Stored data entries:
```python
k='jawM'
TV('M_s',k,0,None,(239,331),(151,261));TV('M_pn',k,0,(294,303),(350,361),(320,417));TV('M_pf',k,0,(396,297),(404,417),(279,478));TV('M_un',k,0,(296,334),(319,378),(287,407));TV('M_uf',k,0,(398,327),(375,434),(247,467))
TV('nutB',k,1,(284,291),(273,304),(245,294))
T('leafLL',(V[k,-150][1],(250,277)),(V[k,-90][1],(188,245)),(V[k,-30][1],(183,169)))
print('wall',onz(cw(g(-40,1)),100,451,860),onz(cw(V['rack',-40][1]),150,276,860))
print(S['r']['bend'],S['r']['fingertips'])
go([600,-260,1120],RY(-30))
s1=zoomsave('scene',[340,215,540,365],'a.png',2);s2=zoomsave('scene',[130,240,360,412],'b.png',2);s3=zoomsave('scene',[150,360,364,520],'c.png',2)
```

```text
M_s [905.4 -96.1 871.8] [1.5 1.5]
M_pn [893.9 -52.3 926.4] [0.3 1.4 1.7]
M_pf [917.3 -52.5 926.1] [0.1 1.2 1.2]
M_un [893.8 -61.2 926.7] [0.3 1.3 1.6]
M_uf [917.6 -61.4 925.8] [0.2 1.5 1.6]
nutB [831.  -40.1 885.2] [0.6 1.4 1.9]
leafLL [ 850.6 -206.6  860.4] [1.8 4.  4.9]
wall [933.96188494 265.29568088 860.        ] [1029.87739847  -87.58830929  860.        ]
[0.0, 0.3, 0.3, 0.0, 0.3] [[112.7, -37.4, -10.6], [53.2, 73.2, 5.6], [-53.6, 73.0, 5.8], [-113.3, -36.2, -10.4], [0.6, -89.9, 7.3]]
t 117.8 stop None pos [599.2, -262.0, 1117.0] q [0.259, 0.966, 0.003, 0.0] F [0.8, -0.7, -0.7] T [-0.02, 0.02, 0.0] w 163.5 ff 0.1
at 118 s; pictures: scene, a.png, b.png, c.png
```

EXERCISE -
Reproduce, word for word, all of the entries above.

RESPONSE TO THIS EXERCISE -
```python
k='jawM'
TV('M_s',k,0,None,(239,331),(151,261));TV('M_pn',k,0,(294,303),(350,361),(320,417));TV('M_pf',k,0,(396,297),(404,417),(279,478));TV('M_un',k,0,(296,334),(319,378),(287,407));TV('M_uf',k,0,(398,327),(375,434),(247,467))
TV('nutB',k,1,(284,291),(273,304),(245,294))
T('leafLL',(V[k,-150][1],(250,277)),(V[k,-90][1],(188,245)),(V[k,-30][1],(183,169)))
print('wall',onz(cw(g(-40,1)),100,451,860),onz(cw(V['rack',-40][1]),150,276,860))
print(S['r']['bend'],S['r']['fingertips'])
go([600,-260,1120],RY(-30))
s1=zoomsave('scene',[340,215,540,365],'a.png',2);s2=zoomsave('scene',[130,240,360,412],'b.png',2);s3=zoomsave('scene',[150,360,364,520],'c.png',2)
```

```text
M_s [905.4 -96.1 871.8] [1.5 1.5]
M_pn [893.9 -52.3 926.4] [0.3 1.4 1.7]
M_pf [917.3 -52.5 926.1] [0.1 1.2 1.2]
M_un [893.8 -61.2 926.7] [0.3 1.3 1.6]
M_uf [917.6 -61.4 925.8] [0.2 1.5 1.6]
nutB [831.  -40.1 885.2] [0.6 1.4 1.9]
leafLL [ 850.6 -206.6  860.4] [1.8 4.  4.9]
wall [933.96188494 265.29568088 860.        ] [1029.87739847  -87.58830929  860.        ]
[0.0, 0.3, 0.3, 0.0, 0.3] [[112.7, -37.4, -10.6], [53.2, 73.2, 5.6], [-53.6, 73.0, 5.8], [-113.3, -36.2, -10.4], [0.6, -89.9, 7.3]]
t 117.8 stop None pos [599.2, -262.0, 1117.0] q [0.259, 0.966, 0.003, 0.0] F [0.8, -0.7, -0.7] T [-0.02, 0.02, 0.0] w 163.5 ff 0.1
at 118 s; pictures: scene, a.png, b.png, c.png
```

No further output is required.